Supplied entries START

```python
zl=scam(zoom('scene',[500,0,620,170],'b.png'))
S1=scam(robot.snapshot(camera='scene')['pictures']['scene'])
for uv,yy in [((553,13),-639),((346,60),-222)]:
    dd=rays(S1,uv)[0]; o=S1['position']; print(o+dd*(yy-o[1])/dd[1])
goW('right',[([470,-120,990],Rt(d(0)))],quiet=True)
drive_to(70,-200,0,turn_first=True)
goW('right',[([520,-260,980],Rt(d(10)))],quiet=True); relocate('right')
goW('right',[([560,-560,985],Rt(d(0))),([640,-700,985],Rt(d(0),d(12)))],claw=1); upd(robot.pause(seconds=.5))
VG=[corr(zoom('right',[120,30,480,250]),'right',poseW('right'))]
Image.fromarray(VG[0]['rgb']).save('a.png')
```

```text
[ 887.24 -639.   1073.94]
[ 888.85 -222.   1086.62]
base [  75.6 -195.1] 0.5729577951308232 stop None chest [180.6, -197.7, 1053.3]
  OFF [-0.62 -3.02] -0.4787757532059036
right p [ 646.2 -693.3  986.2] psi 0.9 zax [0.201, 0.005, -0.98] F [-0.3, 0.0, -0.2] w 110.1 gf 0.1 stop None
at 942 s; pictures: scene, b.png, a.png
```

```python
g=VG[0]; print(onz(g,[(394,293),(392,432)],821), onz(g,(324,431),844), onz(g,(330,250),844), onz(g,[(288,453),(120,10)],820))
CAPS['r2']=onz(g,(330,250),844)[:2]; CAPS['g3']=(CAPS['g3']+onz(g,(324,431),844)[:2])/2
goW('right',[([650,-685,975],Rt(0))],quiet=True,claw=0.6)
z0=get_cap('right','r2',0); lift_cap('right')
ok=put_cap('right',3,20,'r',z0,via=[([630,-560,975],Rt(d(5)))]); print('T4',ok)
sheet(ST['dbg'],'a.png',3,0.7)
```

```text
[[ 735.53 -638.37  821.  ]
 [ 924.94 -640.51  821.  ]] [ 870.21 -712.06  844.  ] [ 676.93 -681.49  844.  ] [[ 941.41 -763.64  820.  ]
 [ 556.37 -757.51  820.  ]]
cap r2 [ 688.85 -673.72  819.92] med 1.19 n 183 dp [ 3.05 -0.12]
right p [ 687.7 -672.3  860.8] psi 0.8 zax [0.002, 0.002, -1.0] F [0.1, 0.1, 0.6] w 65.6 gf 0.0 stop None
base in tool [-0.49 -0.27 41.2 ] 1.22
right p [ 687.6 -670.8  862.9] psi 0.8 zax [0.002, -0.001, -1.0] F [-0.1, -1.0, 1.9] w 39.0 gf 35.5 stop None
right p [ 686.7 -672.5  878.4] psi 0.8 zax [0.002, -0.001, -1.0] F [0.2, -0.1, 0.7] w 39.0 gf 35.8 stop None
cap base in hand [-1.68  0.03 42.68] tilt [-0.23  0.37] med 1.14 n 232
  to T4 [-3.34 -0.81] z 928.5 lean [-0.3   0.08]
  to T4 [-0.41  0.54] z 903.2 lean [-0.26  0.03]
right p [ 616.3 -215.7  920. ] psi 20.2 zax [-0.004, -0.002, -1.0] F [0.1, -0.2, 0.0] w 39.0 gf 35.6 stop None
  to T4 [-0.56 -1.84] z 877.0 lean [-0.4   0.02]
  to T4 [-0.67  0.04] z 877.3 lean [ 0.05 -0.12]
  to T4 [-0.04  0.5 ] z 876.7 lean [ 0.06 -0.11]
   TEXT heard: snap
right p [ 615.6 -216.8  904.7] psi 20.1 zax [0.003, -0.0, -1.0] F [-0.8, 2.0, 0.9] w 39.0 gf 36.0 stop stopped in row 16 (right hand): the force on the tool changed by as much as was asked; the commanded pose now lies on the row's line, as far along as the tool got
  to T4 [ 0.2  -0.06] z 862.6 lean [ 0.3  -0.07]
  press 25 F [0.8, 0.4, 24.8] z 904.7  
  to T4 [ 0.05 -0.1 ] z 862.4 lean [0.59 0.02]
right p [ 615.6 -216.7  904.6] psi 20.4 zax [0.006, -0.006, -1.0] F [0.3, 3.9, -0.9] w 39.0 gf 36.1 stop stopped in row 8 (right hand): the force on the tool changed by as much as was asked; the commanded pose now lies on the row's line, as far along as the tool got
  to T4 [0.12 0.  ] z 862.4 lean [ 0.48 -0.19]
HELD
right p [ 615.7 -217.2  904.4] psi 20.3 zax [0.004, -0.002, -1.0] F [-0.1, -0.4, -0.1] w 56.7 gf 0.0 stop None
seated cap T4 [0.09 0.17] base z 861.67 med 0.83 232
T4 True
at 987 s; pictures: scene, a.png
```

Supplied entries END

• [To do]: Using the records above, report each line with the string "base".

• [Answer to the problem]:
base [  75.6 -195.1] 0.5729577951308232 stop None chest [180.6, -197.7, 1053.3]
base in tool [-0.49 -0.27 41.2 ] 1.22
cap base in hand [-1.68  0.03 42.68] tilt [-0.23  0.37] med 1.14 n 232
seated cap T4 [0.09 0.17] base z 861.67 med 0.83 232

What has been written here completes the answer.